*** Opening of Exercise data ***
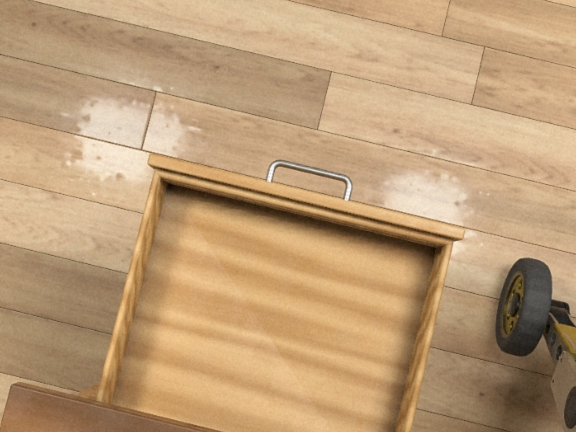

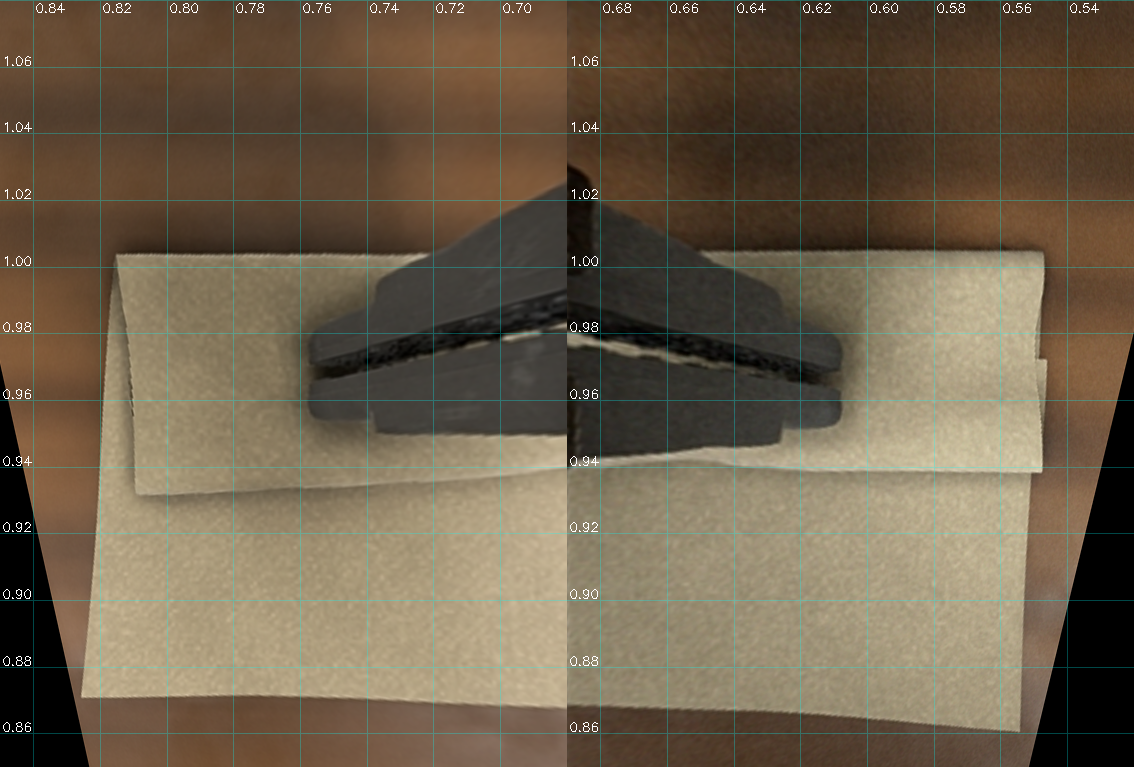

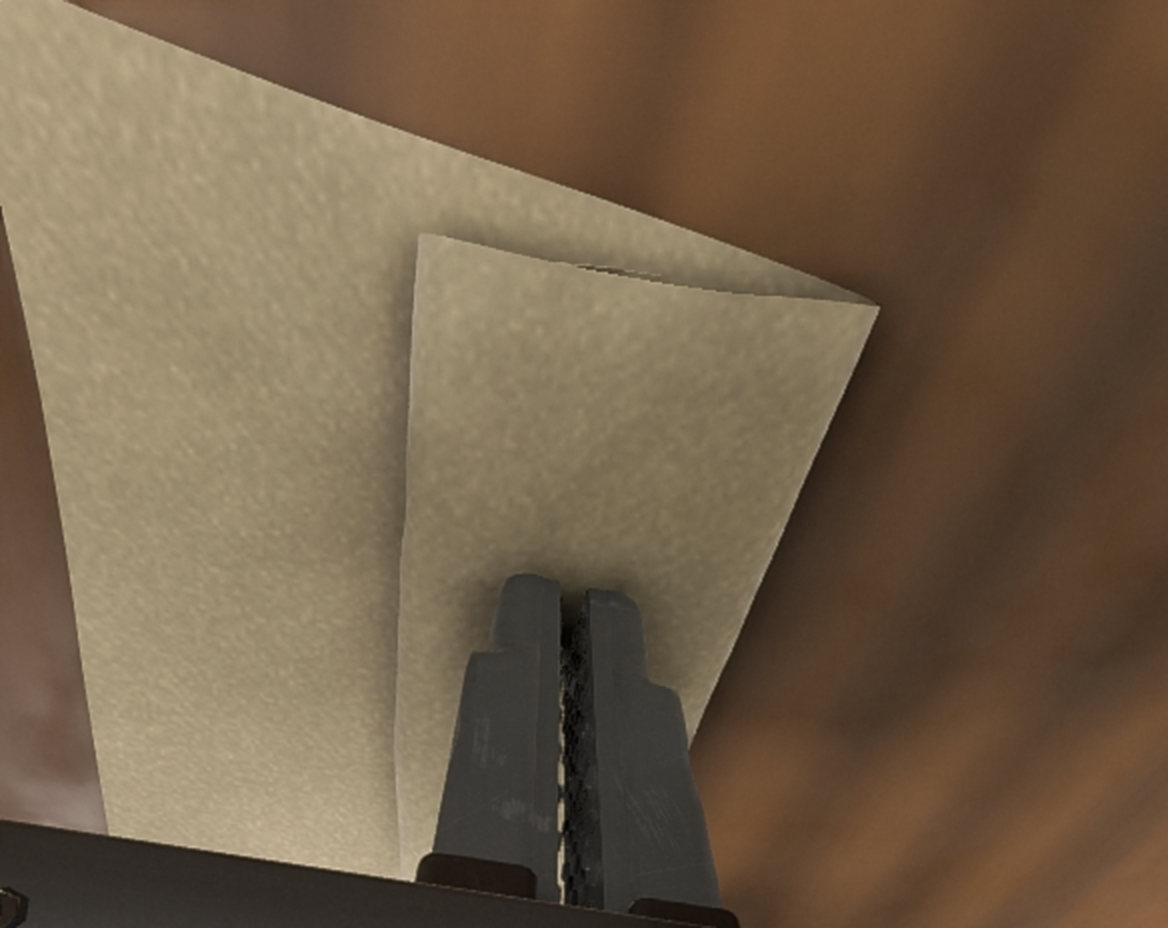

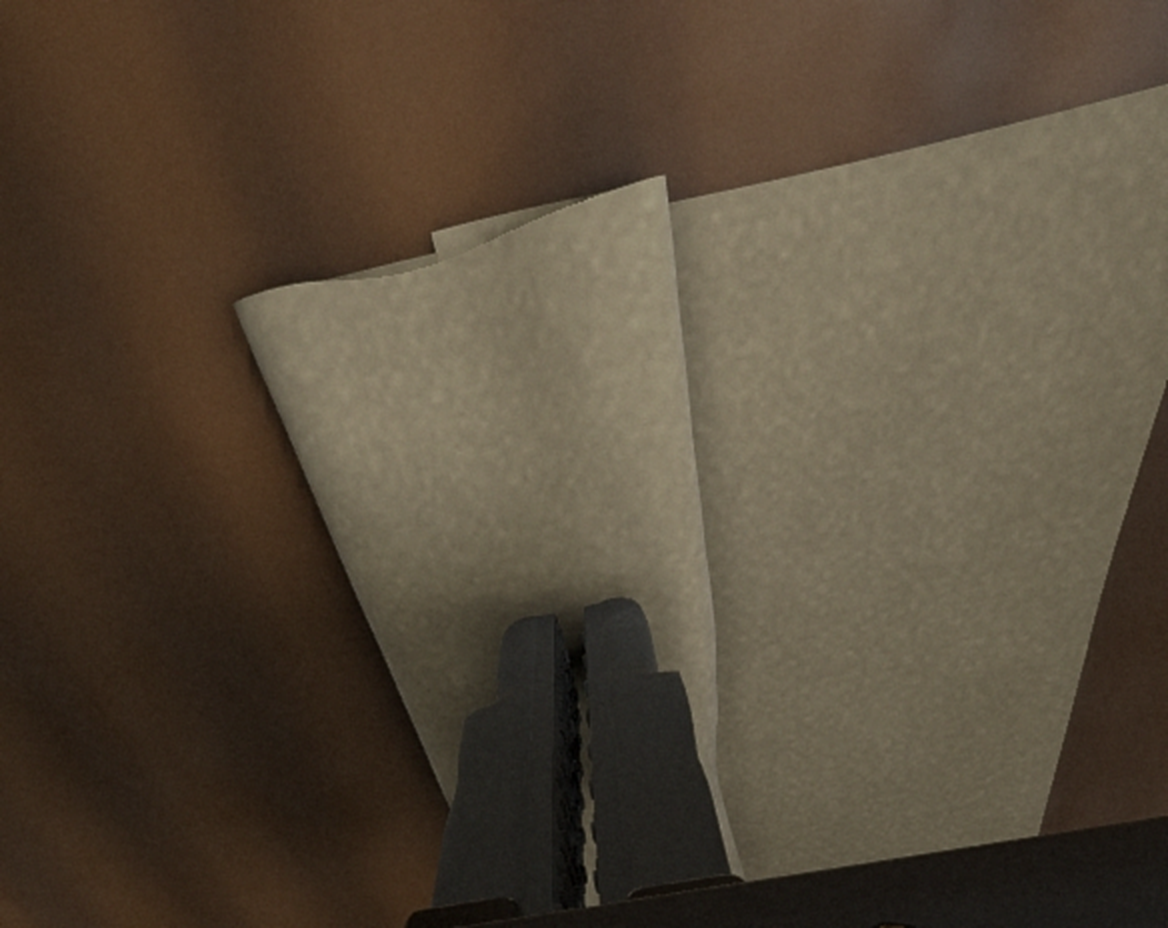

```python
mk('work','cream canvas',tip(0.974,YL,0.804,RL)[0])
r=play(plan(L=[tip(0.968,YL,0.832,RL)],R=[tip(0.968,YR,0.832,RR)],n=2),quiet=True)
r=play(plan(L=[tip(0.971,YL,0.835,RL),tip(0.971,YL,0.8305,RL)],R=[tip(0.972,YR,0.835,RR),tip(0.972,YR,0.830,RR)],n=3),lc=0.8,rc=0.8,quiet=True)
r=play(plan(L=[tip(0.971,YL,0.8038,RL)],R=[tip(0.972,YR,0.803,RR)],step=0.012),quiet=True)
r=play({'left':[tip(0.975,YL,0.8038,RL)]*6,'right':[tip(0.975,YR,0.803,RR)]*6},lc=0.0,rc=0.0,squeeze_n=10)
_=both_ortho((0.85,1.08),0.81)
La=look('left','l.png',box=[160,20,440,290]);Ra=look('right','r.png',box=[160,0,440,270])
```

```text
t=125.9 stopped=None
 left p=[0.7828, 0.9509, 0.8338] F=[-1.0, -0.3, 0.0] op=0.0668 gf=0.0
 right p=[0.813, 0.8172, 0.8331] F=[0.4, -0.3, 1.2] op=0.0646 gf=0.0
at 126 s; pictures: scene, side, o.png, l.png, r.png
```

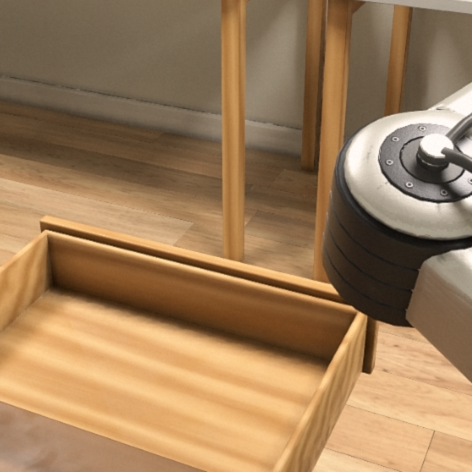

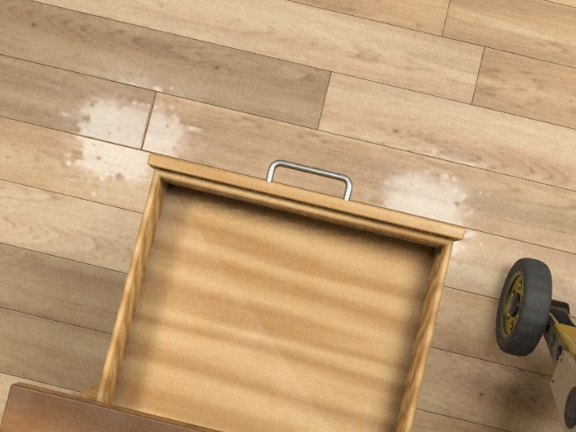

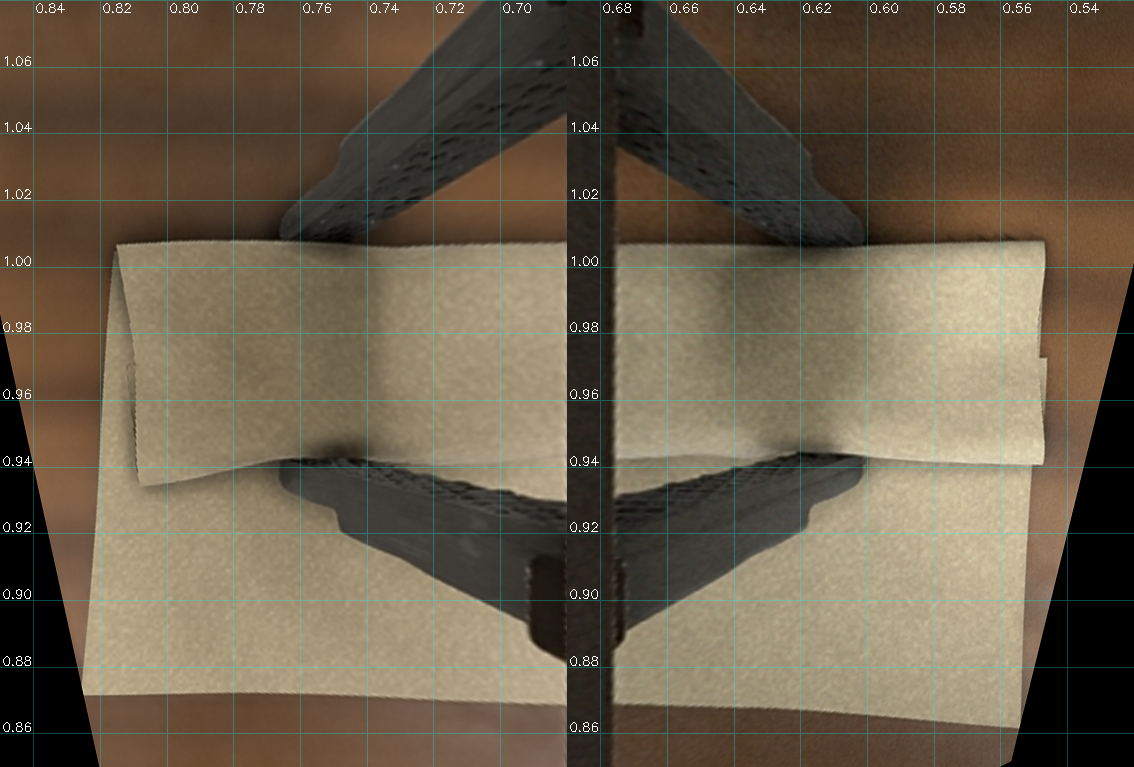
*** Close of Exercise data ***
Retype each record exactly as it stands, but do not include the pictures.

```python
mk('work','cream canvas',tip(0.974,YL,0.804,RL)[0])
r=play(plan(L=[tip(0.968,YL,0.832,RL)],R=[tip(0.968,YR,0.832,RR)],n=2),quiet=True)
r=play(plan(L=[tip(0.971,YL,0.835,RL),tip(0.971,YL,0.8305,RL)],R=[tip(0.972,YR,0.835,RR),tip(0.972,YR,0.830,RR)],n=3),lc=0.8,rc=0.8,quiet=True)
r=play(plan(L=[tip(0.971,YL,0.8038,RL)],R=[tip(0.972,YR,0.803,RR)],step=0.012),quiet=True)
r=play({'left':[tip(0.975,YL,0.8038,RL)]*6,'right':[tip(0.975,YR,0.803,RR)]*6},lc=0.0,rc=0.0,squeeze_n=10)
_=both_ortho((0.85,1.08),0.81)
La=look('left','l.png',box=[160,20,440,290]);Ra=look('right','r.png',box=[160,0,440,270])
```

```text
t=125.9 stopped=None
 left p=[0.7828, 0.9509, 0.8338] F=[-1.0, -0.3, 0.0] op=0.0668 gf=0.0
 right p=[0.813, 0.8172, 0.8331] F=[0.4, -0.3, 1.2] op=0.0646 gf=0.0
at 126 s; pictures: scene, side, o.png, l.png, r.png
```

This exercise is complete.